Early warning signs come in many forms, but they may include fatigue, irritability, disconnect, and passive-aggression. Pay attention to these shifts and try to dial in on more self-care. This can help prevent your anger from "spilling over."

5. Passive-aggressive Anger

Passive-aggressive anger is an avoidant type of anger expression. If this is your usual mode of anger expression, you likely try to evade all forms of confrontation, and may deny or repress any feelings of frustration or fury you're experiencing.

It may be expressed verbally, as sarcasm, pointed silence or veiled mockery, or physically in behavior such as chronic procrastination at work. Sometimes people who express anger passively aren't even aware that their actions are perceived as aggressive.

Management strategy: Learn assertive communication techniques, and explore your fear of confrontation using ‘What if?' scenarios.

By developing your ability to articulate your frustrations and confidently face a range of fears, you're more likely to get your needs met in both personal and professional relationships.

6. Self-abusive Anger

Self-abusive anger is a shame-based type of anger. If you've been feeling hopeless, unworthy, humiliated or ashamed, you might internalize those feelings and express anger via negative self talk, self-harm, substance use, or disordered eating.

Alternatively, you may find yourself lashing out at those around to mask feelings of low self-worth, increasing your sense of alienation.

Management strategy: The opposite of self-abuse is self-compassion. Self-compassion refers to treating yourself with kindness and love, the way you might treat a friend you really care about. The next time you feel critical toward yourself, pause.

7. Verbal Anger

Verbal anger is often seen as less dangerous than behavioral anger, but it can be a form of emotional and psychological abuse that deeply hurts the target of one's anger. It is aggressive or even violent in that there is a motivation to release it by causing harm to someone else who doesn't wish for it.

Verbal abuse may be expressed as furious shouting, threats, ridicule, sarcasm, intense blaming or criticism. If you've lashed out at someone verbally, it's common to feel ashamed, apologetic and regretful afterward.

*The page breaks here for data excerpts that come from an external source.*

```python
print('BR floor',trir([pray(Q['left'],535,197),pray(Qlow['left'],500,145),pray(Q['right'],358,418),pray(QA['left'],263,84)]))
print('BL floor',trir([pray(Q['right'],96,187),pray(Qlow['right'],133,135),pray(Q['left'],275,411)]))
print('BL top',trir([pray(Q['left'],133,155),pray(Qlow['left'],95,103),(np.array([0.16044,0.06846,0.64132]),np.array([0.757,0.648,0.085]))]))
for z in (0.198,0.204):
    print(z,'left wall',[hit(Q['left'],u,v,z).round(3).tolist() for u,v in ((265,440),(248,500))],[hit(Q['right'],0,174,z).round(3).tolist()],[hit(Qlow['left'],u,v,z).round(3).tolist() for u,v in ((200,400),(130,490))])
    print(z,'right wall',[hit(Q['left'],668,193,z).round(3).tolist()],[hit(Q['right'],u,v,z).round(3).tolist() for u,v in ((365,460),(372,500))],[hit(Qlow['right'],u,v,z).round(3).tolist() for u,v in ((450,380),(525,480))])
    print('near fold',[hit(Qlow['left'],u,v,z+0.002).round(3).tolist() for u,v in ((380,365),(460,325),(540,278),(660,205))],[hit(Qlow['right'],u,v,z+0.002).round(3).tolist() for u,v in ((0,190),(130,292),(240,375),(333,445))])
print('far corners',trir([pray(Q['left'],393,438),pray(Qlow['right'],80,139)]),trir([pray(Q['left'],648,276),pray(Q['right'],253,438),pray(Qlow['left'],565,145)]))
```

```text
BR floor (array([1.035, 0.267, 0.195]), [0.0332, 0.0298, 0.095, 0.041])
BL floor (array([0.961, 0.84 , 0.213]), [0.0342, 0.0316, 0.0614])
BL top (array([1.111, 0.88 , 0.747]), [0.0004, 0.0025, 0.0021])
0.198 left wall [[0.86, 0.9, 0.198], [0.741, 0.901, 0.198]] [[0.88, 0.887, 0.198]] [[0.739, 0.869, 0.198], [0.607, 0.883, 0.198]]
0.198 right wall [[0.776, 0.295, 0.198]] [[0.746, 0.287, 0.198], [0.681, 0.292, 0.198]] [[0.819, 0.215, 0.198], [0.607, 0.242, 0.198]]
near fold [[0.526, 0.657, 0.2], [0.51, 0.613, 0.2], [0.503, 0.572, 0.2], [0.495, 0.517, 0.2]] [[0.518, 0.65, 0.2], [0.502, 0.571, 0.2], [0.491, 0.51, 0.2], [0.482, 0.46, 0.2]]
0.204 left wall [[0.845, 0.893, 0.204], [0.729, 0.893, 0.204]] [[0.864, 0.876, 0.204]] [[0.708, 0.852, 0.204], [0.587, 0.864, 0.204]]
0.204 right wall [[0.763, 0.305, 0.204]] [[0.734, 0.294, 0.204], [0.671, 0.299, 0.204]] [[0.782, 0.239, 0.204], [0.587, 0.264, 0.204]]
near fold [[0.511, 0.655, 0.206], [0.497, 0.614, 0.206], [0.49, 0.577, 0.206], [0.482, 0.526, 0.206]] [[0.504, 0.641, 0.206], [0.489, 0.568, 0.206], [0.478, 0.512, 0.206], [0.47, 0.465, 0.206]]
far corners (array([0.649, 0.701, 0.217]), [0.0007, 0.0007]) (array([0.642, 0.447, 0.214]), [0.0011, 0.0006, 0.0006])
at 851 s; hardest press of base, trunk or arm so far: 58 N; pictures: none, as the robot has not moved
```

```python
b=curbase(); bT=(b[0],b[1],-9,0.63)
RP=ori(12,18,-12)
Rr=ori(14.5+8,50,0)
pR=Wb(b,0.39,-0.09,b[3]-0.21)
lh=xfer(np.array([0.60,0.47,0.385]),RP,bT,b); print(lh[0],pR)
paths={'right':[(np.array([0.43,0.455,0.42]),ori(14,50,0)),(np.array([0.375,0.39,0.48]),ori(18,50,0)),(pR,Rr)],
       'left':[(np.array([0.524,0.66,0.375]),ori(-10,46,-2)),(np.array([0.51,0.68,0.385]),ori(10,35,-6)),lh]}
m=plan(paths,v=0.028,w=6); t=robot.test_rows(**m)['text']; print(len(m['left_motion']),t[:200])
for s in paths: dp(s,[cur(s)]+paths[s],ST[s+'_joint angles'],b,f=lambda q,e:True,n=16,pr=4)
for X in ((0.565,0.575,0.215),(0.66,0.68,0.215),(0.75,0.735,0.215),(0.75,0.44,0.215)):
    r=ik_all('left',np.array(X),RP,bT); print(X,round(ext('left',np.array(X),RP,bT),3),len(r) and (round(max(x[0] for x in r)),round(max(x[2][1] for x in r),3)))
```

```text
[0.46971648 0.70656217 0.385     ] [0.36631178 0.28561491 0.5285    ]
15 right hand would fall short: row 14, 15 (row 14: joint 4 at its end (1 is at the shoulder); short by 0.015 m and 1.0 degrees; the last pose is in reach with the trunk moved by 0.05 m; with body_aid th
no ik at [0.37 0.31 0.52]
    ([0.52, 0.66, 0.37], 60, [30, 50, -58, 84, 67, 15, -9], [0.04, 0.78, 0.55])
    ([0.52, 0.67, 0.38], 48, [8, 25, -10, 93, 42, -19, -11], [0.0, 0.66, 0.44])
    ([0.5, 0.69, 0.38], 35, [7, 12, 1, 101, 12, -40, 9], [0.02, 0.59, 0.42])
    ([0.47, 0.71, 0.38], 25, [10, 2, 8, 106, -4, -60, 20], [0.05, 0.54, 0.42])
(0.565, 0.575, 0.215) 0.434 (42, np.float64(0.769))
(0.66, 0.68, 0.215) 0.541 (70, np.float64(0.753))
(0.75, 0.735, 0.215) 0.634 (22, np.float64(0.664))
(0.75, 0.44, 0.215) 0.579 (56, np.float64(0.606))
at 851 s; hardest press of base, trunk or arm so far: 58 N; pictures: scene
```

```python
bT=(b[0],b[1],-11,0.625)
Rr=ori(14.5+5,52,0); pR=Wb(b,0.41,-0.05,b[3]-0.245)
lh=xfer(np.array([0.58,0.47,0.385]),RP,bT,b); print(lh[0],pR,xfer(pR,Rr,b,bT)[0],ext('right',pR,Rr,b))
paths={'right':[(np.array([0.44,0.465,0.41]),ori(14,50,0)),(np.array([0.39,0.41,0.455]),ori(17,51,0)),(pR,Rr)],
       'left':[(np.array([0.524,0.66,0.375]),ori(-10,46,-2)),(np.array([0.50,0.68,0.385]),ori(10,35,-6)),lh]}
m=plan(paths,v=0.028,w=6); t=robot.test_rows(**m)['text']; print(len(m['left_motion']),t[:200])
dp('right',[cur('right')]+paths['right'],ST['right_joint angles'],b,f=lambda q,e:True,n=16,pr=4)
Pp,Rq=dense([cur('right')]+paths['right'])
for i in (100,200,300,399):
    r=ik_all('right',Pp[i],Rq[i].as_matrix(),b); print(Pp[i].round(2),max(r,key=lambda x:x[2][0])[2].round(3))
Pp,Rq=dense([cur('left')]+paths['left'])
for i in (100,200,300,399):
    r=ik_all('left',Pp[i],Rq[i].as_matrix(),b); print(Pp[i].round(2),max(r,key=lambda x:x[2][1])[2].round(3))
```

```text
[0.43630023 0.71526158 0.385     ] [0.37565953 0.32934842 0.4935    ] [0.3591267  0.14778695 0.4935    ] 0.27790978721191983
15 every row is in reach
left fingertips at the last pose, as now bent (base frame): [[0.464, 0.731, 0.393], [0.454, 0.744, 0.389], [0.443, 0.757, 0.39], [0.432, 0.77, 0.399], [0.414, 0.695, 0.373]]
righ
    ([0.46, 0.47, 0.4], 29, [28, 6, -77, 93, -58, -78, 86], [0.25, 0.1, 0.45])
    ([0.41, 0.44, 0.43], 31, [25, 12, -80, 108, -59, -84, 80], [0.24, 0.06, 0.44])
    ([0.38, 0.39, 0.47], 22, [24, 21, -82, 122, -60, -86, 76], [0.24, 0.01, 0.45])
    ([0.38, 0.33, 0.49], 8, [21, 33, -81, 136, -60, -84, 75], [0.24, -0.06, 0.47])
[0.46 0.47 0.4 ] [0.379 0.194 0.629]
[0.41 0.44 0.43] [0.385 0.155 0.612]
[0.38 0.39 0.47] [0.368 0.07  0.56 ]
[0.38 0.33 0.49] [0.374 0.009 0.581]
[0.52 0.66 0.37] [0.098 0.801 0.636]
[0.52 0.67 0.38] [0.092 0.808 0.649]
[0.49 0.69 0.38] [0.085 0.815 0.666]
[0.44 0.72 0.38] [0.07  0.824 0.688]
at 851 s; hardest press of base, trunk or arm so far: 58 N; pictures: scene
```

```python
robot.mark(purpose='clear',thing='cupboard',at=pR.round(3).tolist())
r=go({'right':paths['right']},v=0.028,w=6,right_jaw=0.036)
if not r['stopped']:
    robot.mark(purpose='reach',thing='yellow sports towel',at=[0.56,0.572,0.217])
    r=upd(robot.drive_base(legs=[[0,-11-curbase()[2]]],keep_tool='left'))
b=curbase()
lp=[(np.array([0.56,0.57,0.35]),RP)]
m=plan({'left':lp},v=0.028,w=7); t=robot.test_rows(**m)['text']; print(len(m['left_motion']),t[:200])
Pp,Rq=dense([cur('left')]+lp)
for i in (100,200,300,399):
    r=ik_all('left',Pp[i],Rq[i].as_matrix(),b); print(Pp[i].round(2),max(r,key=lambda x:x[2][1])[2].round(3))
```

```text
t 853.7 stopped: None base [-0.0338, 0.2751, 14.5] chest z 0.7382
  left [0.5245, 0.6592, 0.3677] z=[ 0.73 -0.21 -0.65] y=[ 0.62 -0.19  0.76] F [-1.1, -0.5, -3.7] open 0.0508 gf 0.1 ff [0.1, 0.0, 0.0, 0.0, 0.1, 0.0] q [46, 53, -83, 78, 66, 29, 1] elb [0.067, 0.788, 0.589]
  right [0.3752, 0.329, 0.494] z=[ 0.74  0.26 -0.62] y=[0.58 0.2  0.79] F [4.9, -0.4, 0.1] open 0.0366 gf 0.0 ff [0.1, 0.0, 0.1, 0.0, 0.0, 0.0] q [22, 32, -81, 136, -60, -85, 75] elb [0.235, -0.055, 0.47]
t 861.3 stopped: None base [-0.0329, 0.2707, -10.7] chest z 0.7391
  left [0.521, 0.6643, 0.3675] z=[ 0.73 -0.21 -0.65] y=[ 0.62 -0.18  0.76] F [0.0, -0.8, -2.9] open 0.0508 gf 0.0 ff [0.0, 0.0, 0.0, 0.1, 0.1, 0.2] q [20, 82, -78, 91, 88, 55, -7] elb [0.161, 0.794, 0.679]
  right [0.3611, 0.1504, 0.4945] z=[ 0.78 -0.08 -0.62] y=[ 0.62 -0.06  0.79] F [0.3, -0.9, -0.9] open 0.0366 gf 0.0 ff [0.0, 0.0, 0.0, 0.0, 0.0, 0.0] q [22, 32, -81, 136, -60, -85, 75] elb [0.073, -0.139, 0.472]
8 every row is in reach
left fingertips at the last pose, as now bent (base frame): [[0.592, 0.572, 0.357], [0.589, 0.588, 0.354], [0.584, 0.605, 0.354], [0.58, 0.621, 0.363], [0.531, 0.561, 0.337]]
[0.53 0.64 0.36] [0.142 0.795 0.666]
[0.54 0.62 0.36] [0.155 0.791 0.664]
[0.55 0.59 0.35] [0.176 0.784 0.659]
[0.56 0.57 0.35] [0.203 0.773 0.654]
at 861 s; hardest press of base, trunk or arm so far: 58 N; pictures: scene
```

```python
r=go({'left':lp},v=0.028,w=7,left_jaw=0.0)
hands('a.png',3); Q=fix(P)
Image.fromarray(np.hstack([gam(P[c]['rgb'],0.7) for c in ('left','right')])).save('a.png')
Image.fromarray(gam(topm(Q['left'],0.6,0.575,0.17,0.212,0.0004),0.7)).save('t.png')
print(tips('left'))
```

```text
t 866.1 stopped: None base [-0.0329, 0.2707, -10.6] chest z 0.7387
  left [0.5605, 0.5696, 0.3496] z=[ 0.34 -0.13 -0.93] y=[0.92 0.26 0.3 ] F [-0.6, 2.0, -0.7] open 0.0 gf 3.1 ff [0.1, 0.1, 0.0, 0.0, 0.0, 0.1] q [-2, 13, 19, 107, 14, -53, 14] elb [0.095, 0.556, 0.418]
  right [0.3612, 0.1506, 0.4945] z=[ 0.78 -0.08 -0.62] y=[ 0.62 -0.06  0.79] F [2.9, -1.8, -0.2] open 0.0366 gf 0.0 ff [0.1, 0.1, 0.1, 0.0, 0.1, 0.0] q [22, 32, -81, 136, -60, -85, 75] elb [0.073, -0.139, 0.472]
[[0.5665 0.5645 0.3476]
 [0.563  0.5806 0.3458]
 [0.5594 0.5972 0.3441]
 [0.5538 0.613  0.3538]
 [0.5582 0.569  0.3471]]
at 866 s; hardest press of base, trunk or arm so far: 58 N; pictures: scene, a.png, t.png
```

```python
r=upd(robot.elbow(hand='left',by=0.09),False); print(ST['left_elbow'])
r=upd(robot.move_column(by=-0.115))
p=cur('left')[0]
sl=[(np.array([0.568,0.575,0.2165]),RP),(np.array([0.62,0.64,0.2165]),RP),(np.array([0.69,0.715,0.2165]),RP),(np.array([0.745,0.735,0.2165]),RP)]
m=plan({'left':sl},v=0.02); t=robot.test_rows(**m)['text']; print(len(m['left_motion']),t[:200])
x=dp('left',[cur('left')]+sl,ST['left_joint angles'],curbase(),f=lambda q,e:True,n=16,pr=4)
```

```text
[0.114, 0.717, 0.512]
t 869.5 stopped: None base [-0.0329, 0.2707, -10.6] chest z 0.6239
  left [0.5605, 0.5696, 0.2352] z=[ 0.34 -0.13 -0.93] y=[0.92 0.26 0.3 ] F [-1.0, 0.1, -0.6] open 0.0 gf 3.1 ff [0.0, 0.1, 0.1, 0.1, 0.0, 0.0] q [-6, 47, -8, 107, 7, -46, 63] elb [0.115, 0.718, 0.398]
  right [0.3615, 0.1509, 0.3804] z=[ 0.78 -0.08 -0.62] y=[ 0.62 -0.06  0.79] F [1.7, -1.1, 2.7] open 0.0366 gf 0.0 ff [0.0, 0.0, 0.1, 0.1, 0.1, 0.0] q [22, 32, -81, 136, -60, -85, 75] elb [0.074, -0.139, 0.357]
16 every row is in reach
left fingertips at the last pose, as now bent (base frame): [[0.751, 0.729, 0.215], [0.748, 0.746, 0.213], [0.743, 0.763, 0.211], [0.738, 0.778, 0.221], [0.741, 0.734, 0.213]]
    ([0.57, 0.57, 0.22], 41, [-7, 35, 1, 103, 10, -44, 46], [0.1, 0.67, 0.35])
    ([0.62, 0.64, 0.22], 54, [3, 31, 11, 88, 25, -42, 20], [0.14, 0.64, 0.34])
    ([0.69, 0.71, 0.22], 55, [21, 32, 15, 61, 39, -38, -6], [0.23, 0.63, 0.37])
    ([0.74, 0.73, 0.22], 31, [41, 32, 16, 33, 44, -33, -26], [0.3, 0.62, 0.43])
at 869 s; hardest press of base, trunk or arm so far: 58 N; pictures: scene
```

Management strategy: Even if the words are on the tip of your tongue, take a breath before you speak. Then another one.

As tempting as it may be to blurt out the first angry response that comes to mind when you're upset, the key to effectively managing this type of anger is simply delaying the impulse to lash out.

8. Volatile Anger

Volatile anger is an explosive type of anger that is sometimes called "sudden anger." It can happen when someone experiences an annoyance, big or small, and explodes verbally or physically, potentially becoming destructive.

This type of anger makes it difficult for the individual to express themselves, process, and communicate.

Management strategy: Volatile anger is tricky because it often feels so sudden and intense. However, if you struggle with this, it just means you need more practice with emotional regulation.

Get in the habit of regularly identifying your various emotions. Note what evokes anger within you. Pay attention to how it feels in your body before you react to it.

Conclusion

Anger is a normal reaction that is neither good nor bad. Discerning the different types of anger can help you deepen your awareness of your various emotional needs and triggers.

Understanding your anger allows you to become more proactive in responding to it, which can improve how you show up in relationships and cope with stress.